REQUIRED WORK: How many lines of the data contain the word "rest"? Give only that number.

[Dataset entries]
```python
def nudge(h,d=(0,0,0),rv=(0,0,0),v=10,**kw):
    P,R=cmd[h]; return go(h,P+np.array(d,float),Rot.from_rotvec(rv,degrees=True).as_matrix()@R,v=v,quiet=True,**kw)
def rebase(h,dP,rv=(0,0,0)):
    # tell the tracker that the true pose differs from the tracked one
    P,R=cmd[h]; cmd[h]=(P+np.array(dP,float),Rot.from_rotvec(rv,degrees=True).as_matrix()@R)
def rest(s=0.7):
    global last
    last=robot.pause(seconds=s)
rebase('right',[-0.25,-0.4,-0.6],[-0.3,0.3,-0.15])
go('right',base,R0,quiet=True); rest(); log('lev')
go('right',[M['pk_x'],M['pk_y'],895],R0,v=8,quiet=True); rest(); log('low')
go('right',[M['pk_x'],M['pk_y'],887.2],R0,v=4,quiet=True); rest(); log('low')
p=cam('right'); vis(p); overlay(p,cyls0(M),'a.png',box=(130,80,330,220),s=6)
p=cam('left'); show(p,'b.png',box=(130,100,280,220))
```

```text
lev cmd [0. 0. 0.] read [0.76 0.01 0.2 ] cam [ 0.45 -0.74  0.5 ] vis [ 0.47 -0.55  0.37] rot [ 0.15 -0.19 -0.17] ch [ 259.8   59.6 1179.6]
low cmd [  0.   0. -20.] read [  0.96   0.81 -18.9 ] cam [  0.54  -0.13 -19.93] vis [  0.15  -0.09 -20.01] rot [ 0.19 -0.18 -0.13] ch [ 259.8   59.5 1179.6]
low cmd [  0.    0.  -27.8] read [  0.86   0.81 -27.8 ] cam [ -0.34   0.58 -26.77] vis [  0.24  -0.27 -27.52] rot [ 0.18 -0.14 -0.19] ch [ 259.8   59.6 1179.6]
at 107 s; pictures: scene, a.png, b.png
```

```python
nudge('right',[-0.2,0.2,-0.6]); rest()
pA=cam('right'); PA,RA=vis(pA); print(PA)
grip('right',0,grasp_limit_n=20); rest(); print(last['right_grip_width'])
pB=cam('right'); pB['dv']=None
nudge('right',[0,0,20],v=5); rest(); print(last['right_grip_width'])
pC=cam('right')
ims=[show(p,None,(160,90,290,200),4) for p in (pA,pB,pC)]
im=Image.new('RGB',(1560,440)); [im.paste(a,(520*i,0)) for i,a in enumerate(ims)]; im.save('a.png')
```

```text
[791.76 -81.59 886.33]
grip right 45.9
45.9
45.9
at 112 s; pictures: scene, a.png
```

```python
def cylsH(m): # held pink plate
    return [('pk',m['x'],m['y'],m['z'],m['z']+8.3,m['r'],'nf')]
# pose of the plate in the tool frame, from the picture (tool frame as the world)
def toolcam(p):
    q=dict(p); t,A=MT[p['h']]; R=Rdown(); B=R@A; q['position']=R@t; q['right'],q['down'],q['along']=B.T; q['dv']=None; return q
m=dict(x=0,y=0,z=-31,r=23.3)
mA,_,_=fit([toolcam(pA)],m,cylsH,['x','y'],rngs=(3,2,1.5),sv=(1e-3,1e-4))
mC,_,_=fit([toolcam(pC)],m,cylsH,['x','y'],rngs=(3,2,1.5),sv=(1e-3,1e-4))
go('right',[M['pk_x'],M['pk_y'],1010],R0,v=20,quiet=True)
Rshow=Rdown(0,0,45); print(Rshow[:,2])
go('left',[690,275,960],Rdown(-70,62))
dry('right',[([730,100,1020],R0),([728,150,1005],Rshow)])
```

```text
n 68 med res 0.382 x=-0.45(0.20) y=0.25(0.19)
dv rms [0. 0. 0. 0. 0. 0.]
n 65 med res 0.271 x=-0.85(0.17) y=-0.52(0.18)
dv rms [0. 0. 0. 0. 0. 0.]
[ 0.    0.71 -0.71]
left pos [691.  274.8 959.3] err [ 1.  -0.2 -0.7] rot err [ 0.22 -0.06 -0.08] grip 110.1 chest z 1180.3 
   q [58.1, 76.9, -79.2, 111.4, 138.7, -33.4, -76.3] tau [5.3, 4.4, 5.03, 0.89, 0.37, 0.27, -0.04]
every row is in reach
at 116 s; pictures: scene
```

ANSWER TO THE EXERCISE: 7